[stdinterval] Comments on the Interval Standard Proposal
Gabriel Dos Reis
gdr at integrablesolutions.net
Sun Oct 1 20:24:35 PDT 2006
Guillaume Melquiond <guillaume.melquiond at enslyon.fr> writes:
 Le dimanche 01 octobre 2006 à 17:41 +0200, Gabriel Dos Reis a écrit :

 >  2. From a library point of view, missing IEEE754 infinities make the
 >  code a bit more complicated and a lot slower, as you need to detect
 >  overflows by hand. Representation doesn't even require extra data
 >  members, as half of the data space is left unused by proper intervals,
 >  so you can store unbounded intervals by using reversed bounds.
 >
 > For implementations lacking IEEE754, LIA1 semantics is that if an
 > operation is to overflow then it should raise an exception. So, your
 > specification has to explicilty take that into account saying whether
 > the library functions are allowed to raise exceptions or not.

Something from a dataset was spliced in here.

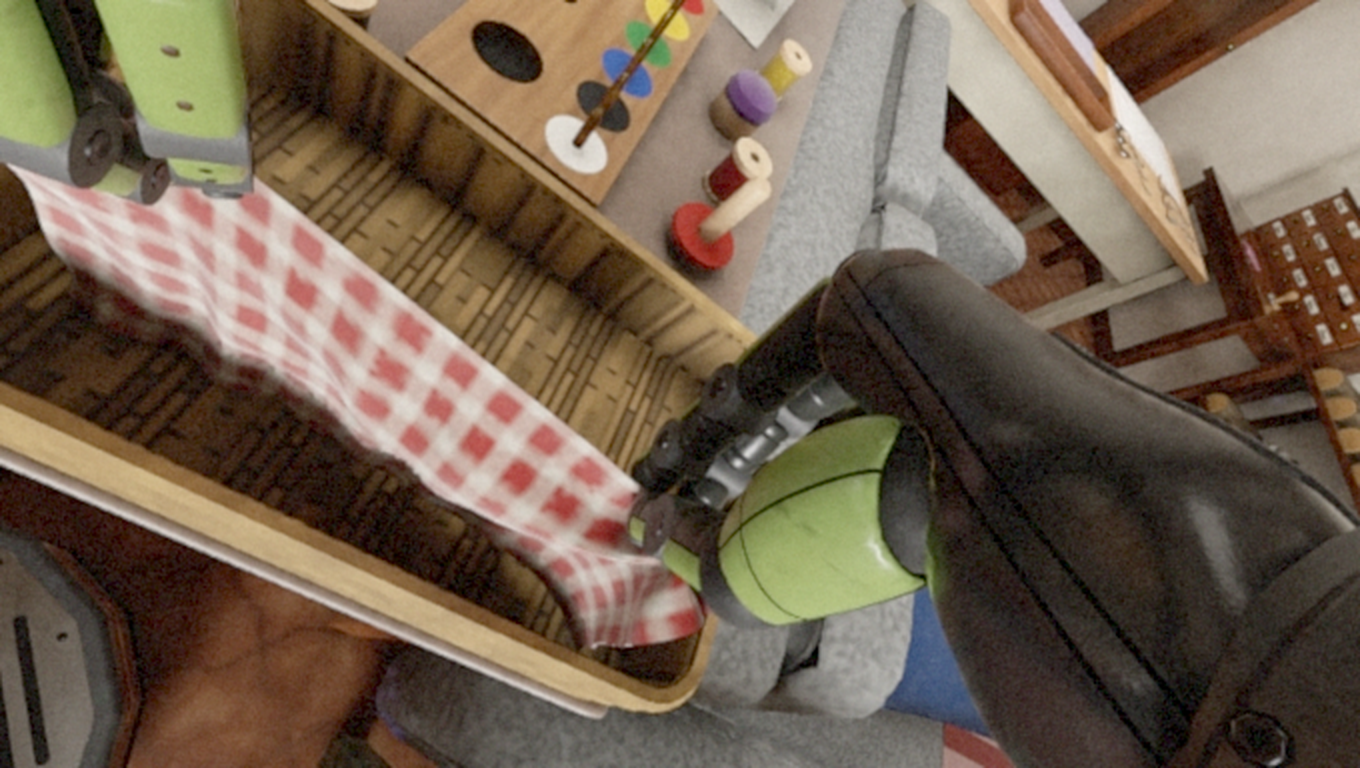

 I don't understand. Overflow does not mean anything for an interval
 function.
I hope so.
However, the "operations" above refer to the scalar type which
interval is based on. And those can overflow, therefore throw
according go LIA1.
 If an implementation wants to use internal operations that may
 throw an exception, then it just has to catch it and deal with it.
good; that should be spelled out in the specification (e.g. the
operations are nonthrowing even when overflow may occur for
intermediate results) if the consensus is that the operations should
be nonthrowing.
[...]
 >  3. From a user point of view, missing infinities give unexpected results
 >  for the value access functions when dealing with unbounded intervals.
 >
 > If you hook the interval library on LIA1, then this aspect is
 > something to be described because LIA1 does nto mandate infinities.
 > Instead, it mandates exceptions.

 I don't hook the interval library to anything.
but you certainly want to say what interval<double> does, given the
semantics of double. That in turn is described in part by
numeric_limits<double> which is modelled after LIA1.
 There are no expectation
 on the presence or not of infinities in the proposal, as all the
 references to them are protected by std::numeric_limits<T>::
 has_infinity.
that is where I was. The other instance of this problem is when
numeric_limits<T>::is_iec559 is true.